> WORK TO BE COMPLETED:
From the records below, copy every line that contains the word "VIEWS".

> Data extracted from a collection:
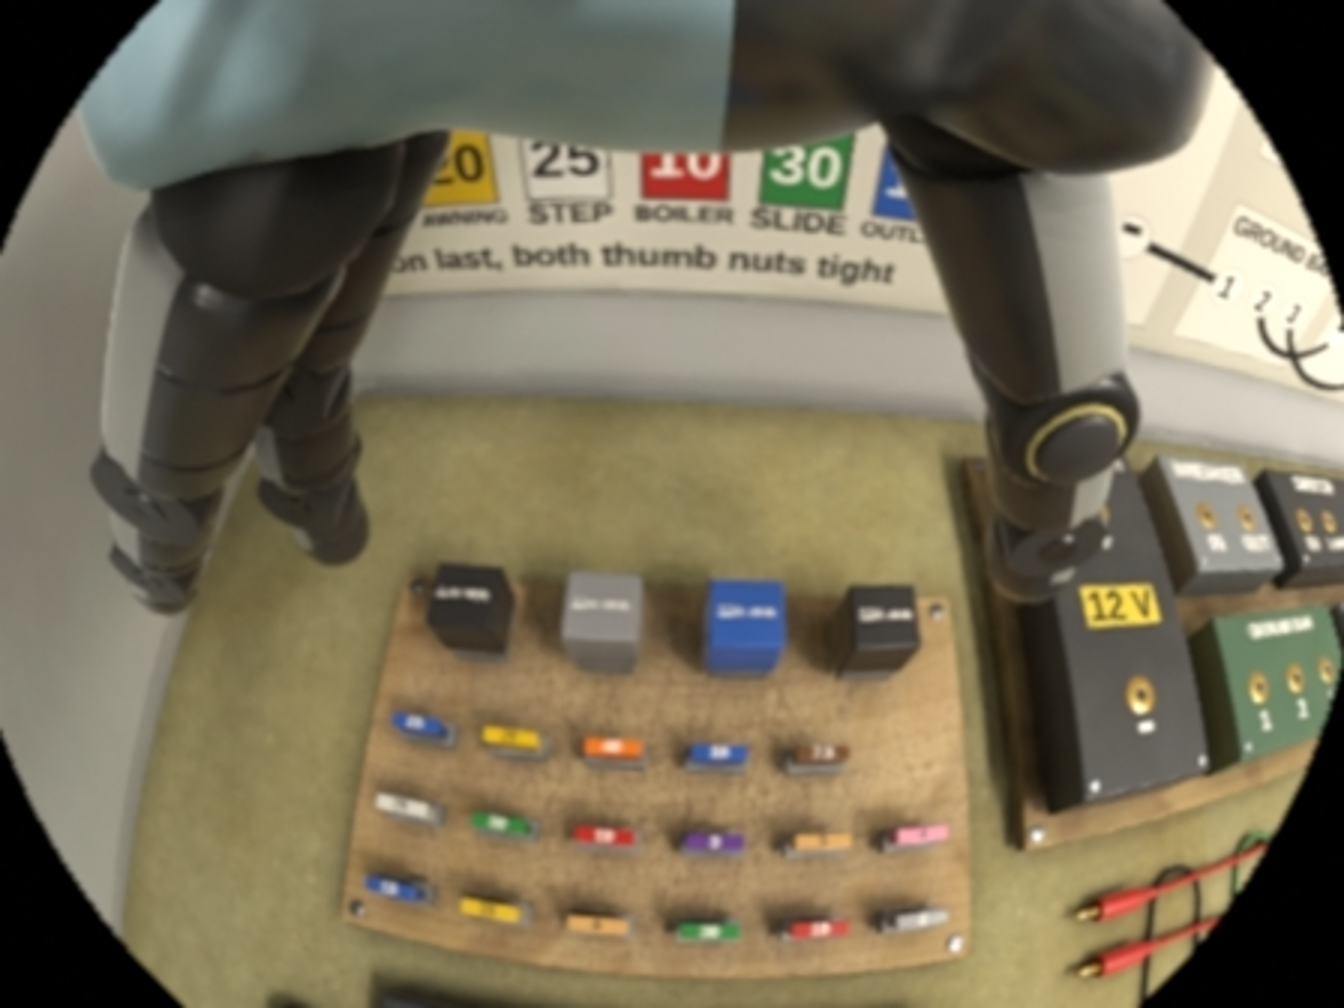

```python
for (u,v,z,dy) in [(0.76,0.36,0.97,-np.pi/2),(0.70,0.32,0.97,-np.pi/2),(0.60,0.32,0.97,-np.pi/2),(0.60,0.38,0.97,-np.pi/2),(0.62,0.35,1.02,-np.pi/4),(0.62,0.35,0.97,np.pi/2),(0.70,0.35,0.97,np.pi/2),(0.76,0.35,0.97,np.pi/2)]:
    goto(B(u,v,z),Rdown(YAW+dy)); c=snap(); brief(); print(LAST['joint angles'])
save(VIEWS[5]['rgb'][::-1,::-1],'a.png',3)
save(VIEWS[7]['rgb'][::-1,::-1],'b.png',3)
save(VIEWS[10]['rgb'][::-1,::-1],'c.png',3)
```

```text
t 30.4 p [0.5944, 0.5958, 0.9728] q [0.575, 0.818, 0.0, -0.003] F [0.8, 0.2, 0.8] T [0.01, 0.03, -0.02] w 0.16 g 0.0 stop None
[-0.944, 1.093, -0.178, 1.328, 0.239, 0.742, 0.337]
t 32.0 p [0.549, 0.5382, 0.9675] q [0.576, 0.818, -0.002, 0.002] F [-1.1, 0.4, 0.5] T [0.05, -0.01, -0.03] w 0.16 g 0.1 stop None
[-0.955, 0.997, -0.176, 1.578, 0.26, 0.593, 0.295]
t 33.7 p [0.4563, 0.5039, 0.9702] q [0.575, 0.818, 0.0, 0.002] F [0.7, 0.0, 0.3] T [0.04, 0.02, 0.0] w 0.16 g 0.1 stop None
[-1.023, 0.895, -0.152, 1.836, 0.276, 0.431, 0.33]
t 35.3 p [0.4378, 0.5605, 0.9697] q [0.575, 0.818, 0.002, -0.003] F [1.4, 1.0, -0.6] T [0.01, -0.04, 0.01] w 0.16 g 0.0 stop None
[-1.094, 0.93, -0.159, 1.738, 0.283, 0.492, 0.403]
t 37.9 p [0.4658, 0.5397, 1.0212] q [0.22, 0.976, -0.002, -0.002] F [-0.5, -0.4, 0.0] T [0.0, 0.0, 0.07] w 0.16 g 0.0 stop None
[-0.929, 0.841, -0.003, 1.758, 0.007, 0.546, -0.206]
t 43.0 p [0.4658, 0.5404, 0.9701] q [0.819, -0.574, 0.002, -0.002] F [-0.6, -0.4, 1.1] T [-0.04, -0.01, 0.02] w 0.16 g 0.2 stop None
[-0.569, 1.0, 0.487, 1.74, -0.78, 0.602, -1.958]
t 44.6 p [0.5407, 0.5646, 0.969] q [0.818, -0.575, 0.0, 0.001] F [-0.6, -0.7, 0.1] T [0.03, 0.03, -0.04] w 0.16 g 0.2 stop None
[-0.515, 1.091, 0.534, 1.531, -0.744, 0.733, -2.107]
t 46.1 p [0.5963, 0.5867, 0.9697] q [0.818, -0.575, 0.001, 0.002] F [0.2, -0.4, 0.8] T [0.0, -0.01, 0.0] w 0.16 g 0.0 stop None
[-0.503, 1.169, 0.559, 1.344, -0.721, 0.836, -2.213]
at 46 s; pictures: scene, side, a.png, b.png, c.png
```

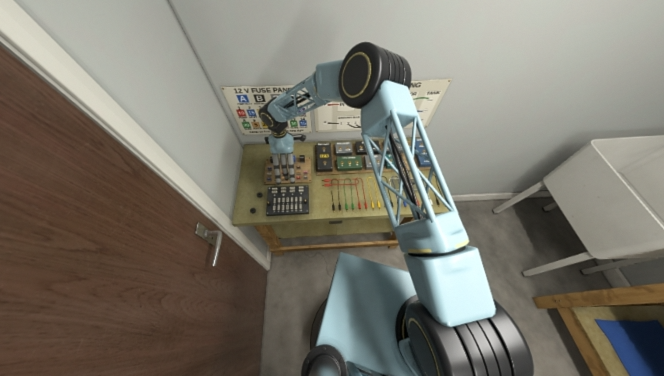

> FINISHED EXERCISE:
save(VIEWS[5]['rgb'][::-1,::-1],'a.png',3)
save(VIEWS[7]['rgb'][::-1,::-1],'b.png',3)
save(VIEWS[10]['rgb'][::-1,::-1],'c.png',3)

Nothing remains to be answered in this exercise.